Epidemiology: Designing epidemiological studies Flashcards
Define statistic
A fixed value derived from a sample that estimates the value in the population
Define parameter
a fixed, often unknown value which describes an entire population
How do statistics and parameters relate?
Statistics describe a parameter, usually derived from a sample of the actual population.

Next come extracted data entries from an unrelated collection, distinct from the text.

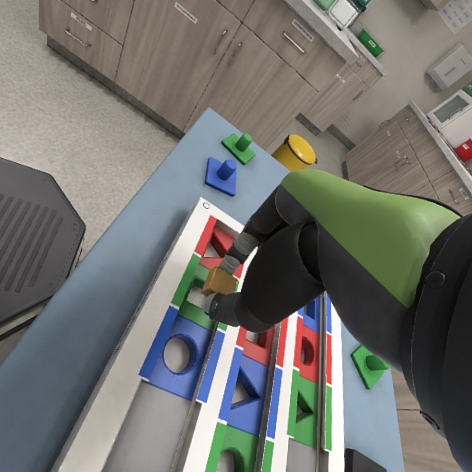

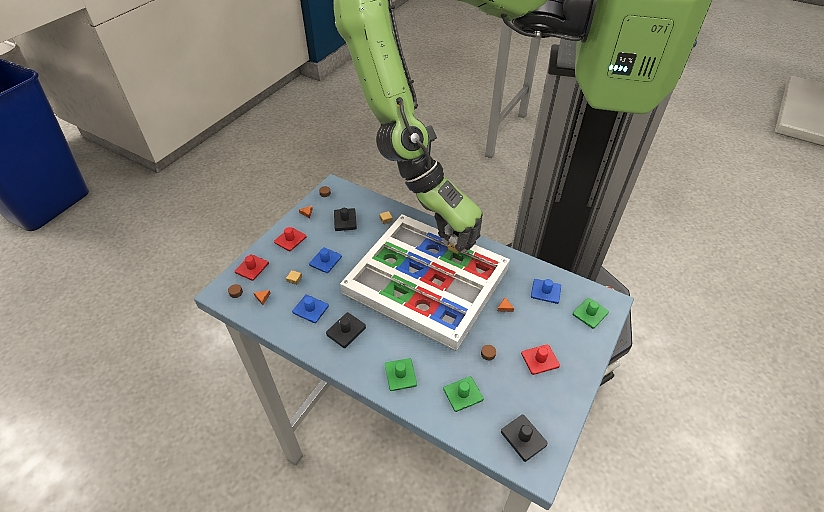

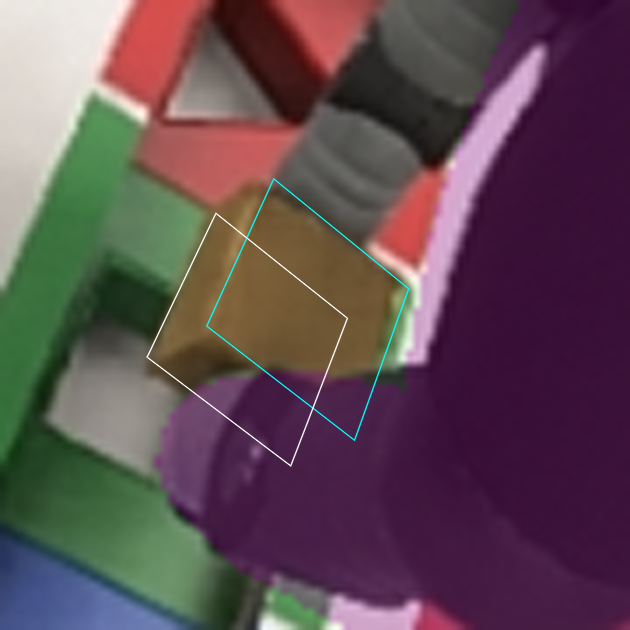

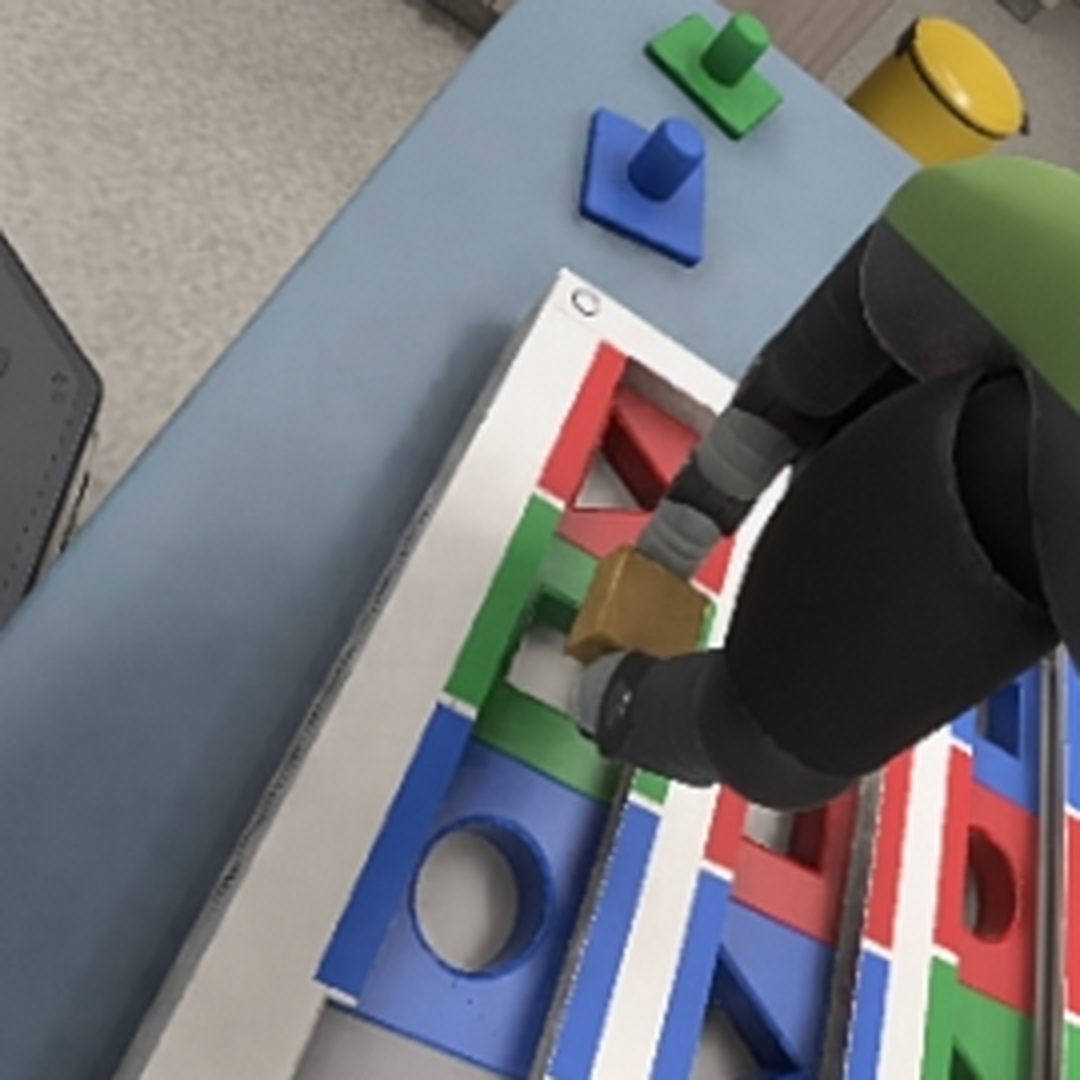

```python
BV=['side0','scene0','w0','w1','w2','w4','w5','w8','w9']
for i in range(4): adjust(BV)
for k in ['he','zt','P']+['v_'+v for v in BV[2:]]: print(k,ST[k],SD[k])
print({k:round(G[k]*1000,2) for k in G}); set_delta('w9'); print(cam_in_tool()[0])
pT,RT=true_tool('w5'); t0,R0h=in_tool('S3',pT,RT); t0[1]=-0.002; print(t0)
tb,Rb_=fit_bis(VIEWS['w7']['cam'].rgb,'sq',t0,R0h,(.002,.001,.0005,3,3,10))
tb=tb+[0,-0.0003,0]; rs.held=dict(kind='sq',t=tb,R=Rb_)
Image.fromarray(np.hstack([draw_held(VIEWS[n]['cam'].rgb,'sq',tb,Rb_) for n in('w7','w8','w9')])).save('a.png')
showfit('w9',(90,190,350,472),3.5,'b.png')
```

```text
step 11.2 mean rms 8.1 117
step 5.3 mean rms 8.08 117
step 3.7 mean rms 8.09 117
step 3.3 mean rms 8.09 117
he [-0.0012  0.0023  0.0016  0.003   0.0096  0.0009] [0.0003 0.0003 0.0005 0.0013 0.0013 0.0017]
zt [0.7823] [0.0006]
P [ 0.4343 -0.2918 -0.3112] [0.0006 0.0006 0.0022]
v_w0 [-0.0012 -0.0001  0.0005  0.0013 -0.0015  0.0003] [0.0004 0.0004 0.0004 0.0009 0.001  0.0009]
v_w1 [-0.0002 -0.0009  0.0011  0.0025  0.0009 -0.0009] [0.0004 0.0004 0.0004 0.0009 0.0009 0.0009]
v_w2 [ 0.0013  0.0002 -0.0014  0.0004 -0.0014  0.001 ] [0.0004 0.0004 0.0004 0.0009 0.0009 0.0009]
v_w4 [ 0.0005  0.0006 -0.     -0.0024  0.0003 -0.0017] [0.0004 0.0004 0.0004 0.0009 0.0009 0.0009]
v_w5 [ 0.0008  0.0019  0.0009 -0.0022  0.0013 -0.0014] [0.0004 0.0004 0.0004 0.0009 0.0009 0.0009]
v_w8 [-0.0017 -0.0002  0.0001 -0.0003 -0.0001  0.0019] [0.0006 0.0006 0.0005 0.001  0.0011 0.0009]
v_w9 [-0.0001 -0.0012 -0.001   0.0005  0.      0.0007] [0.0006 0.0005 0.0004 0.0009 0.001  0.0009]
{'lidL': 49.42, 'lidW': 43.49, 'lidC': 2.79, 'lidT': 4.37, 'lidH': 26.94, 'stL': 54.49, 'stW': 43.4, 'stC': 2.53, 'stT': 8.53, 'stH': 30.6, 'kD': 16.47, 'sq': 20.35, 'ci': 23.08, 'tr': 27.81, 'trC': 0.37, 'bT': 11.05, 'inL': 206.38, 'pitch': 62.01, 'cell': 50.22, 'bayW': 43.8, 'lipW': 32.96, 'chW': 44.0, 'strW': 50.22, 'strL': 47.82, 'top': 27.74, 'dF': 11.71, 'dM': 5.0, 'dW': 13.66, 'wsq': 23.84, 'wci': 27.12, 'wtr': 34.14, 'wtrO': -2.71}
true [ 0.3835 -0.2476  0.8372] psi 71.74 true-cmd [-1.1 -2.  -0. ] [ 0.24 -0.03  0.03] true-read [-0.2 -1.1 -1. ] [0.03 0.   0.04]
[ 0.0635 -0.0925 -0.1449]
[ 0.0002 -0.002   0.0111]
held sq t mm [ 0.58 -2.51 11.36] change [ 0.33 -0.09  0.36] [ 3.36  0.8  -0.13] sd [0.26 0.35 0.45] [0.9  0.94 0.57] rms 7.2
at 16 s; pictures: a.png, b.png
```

What do confidence intervals describe?
Confidence interval describes the range of values which we are 95% sure that the true value lies in. The larger the number, the smaller the confidence interval which takes into account the volatility of smaller numbers.
What are case histories?
Usually write-ups on unusual findings use to communicate new diseases, new presentations or new findings. Write up includes a constellation of signs and symptoms which could characterise a new disease or syndrome.
What are case series?
A number of similar case reports noticed by same team or collated across medical literature.
What is a cross-sectional study?
Describes the prevalence of a condition across a population at a single point in time. An example is a survey. However, limited as only provides info about one point in time so cannot measure risk or relate exposure to outcome. Prevalence measured may be an outcome, exposure or both - as it lacks follow-up, temporal/risk relationships can’t be determined.
What is a longitudinal study?
Descriptive longitudinal studies describe the prevalence/incidence of an exposure or outcome over time. Often loosely applied to studies as it covers descriptive and analytic studies which involve data collection at more than one point in time.
What sort of data can be collected from longitudinal studies?
Aggregated data: Derived from more than one cross-sectional analysis.
Person-level data: Following the same person over a period of time.
What are ecological studies?
These compare groups rather than individuals. Can be descriptive/analytical or longitudinal/cross-sectional. Unit of observation is a group so only aggregate data collected.
What is ecological fallacy/aggregation bias?
The assumption that relationships which hold for groups will also hold for individuals.
Why use ecological studies?
- Can be the first step in gaining information at a widespread level about disease aetiology. This can be used to generate a hypothesis.
- Often uses secondary data which is readily available
- If level of inference we are interested in is at population level anyway, best study design
- If variability of exposure to a certain thing being studied is limited, then data may hold true for individuals as well as the group.
What are limitations of ecological studies?
- Relies on secondary data collected for entirely different purposes so may not always be directly comparable.
- May be unclear if exposure preceded outcome
What is the role of descriptive vs analytical epidemiology?
Descriptive epidemiology provides measures of frequency while analytical epidemiology involves testing hypotheses and associations.
What are the pros and cons of primary data?
Pro: Collected for a pre-specified purpose (to test the hypotheses or answer the research question(s) set by the researcher)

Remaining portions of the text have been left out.